With simple direct computations one can find the parameters of the limit Gaussians: for the enclosure \(\chi _1\) one has mean \(m_1=0\) and variance \(D_1=1\), while for \(\chi _2\) one has parameters \(m_2=-\frac{1}{3}\) and \(D_2=\frac{8}{9}\).

For this walk, depending on the different choice of the initial state \(\rho \), we can observe either only one of the two Gaussians or various mixtures of the two Gaussians. When the \(\rho ({{\underline{k}}})\)’s are all contained in a same \(\chi _\alpha \), then we shall see only the Gaussian associated with the same \(\chi _\alpha \), \(\alpha =1,2\).

In order to consider the asymptotic behavior, we need the following absorption operators:

$$\begin{aligned}A(\chi _2)=2p_3 |e_0\rangle \langle e_0| + |e_3\rangle \langle e_3|, \quad A(\chi _1)=1_{\mathfrak {h}}-A(\chi _2). \end{aligned}$$

We can take for simplicity \(X_0=0\) and it will be particularly interesting to consider an initial state \(\rho \) supported in the transient subspace, and so of the form \(\rho =\rho _0\otimes |0\rangle \langle 0|\), with \(\rho _0=(\rho _0(i,j))_{i,j=0,...3}\) a non negative unit-trace matrix in \(M_4({{\mathbb {C}}})\). Then we can explicitly compute the weights of the Gaussian mixture appearing in the generalized CLT, which will be given by the quantum absorption probabilities

$$\begin{aligned}\begin{aligned} a_1(\rho )&=2p_3 \rho _0(0,0)+\rho _0(3,3), \\ a_2(\rho )&=1-a_1(\rho )=2(p_1+p_2)\rho _0(0,0) + \rho _0(1,1)+\rho _0(2,2). \end{aligned} \end{aligned}$$

We illustrate our result also by numerical simulations. We used \(N=5\times 10^4\) samples of \(\frac{X_n}{\sqrt{n}}\) for \(n =50,150,600\) in order to estimate their probability distribution and we compared it with the expected convex combination of Gaussian measures. Figures 1 and 2 show the histograms of \(\frac{X_n}{\sqrt{n}}\) at the three different times (n = 50, 150, 600) for the choice \(p_3=\frac{1}{2}\) and for two different choices of the local initial state \(\rho _0\). In Fig. 3 we reported the empirical and the expected cumulative function. The same plots for the choice \(p_3=\frac{1}{6}\) are reported in Fig. 4. Once again we remark that, tuning initial state and absorption rates the Gaussian laws in the mixture do not change, but only their weights.

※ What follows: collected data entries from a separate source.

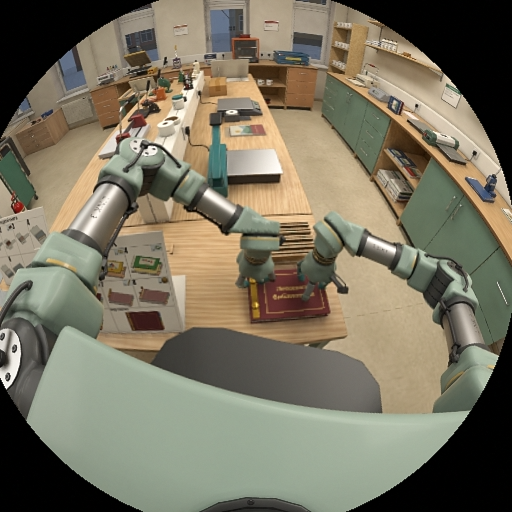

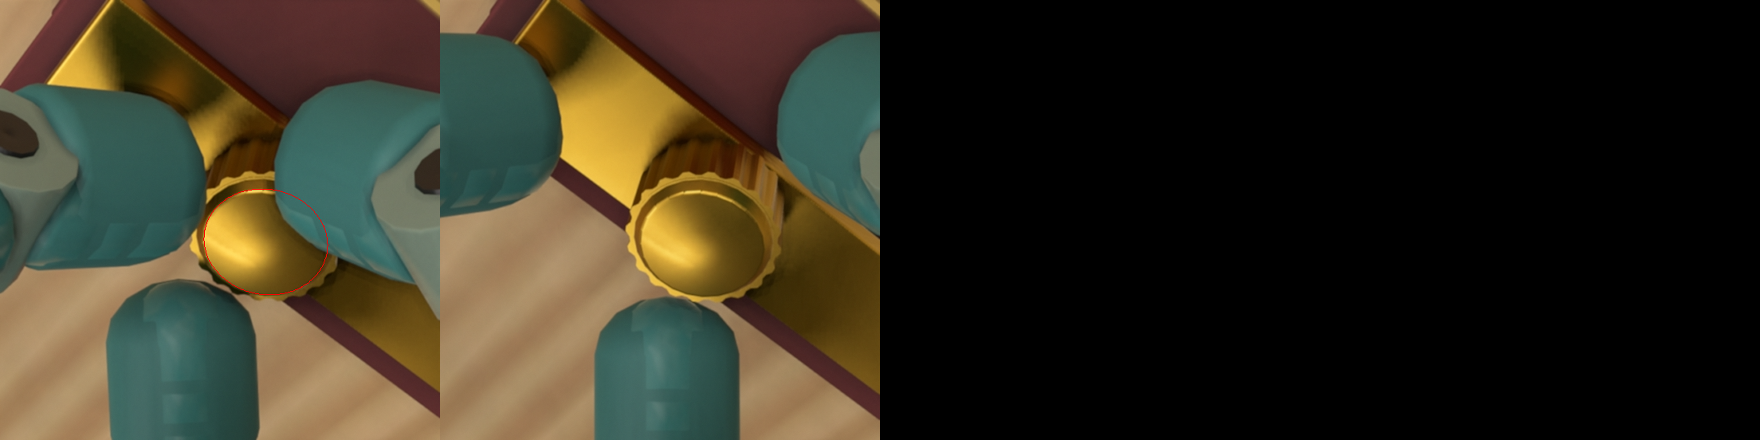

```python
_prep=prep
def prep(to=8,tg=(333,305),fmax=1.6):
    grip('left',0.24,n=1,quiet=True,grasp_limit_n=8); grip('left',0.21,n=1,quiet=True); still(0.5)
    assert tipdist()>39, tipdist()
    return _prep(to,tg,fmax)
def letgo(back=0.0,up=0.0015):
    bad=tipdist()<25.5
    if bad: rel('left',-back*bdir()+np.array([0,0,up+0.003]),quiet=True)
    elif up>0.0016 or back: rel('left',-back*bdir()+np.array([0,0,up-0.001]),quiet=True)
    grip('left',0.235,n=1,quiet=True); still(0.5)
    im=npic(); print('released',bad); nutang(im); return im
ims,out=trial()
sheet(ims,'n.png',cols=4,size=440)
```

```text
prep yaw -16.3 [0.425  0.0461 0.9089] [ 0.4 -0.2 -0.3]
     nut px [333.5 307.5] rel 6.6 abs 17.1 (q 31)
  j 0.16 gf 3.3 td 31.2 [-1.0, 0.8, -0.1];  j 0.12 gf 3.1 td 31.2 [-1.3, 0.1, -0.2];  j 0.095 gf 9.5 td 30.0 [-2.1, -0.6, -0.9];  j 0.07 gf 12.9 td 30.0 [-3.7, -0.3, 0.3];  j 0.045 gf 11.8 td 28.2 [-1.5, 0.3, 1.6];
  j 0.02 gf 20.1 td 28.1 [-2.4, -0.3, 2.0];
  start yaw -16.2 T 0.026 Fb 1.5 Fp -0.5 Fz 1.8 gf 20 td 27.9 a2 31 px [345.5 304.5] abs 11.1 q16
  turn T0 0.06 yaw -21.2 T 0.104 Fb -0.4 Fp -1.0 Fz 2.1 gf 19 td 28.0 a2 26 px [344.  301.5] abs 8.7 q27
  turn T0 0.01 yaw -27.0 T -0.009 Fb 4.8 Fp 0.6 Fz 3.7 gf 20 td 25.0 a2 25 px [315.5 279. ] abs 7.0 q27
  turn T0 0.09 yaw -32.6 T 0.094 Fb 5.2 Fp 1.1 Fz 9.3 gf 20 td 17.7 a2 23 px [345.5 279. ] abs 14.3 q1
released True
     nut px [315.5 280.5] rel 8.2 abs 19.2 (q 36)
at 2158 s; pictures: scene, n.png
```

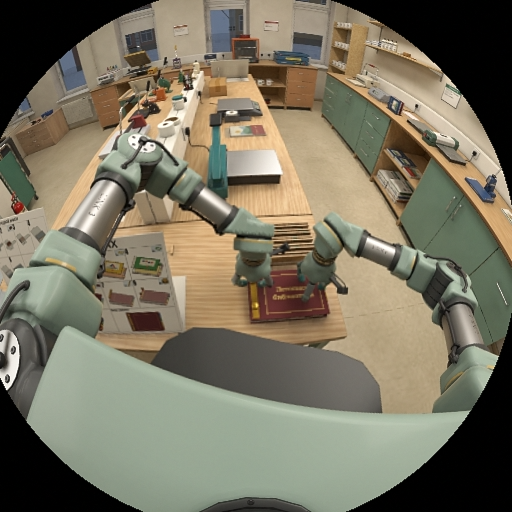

Finally, numerical simulations can also help us to have a better intuition of the behavior of the processes \((Y_n)_n\) used to introduce the laws of the family \({{\mathbb {P}}}'_\rho \) (recall Lemma 3.1). For the enclosure \(\chi _1\), for instance, the corresponding process \(Y_n=\mathrm {Tr}(\chi _1 \rho _n)\) should help us to select the trajectories absorbed in some sense in \(\chi _1\). In Fig. 5 we trace the trajectories of \((Y_n)_n\) along 800 steps, which show how \(Y_\infty \) is a Bernoulli random variable with parameter \({\mathbb {E}}_\rho [\mathrm {Tr}(A(\chi _1)\rho _0)]\); hence in this case \({{\mathbb {P}}}^1_\rho (\cdot )\) (defined as in relation (4.17)) is equal to \( {{\mathbb {P}}}_\rho ( \cdot |B)\) where \(B=\{Y_\infty =1\}=\{\lim _{n\rightarrow + \infty } \Vert p_{\chi _1} \rho _n p_{\chi _1}-\rho _n \Vert =0 \}\) and it represents the probability obtained conditioning \({{\mathbb {P}}}_\rho \) to the event of “being absorbed in \(\chi _1\)”.

Note that the frequence of trajectories such that \(Y_{800} >0.99\) is equal to 0.3388, and the frequence of trajectories for which \(Y_{800} <0.01\) is 0.6612. This is in agreement with \(a_1(\rho )={\mathbb {E}}_\rho [\mathrm {Tr}(A(\chi _1)\rho _0)]=\frac{1}{3}\).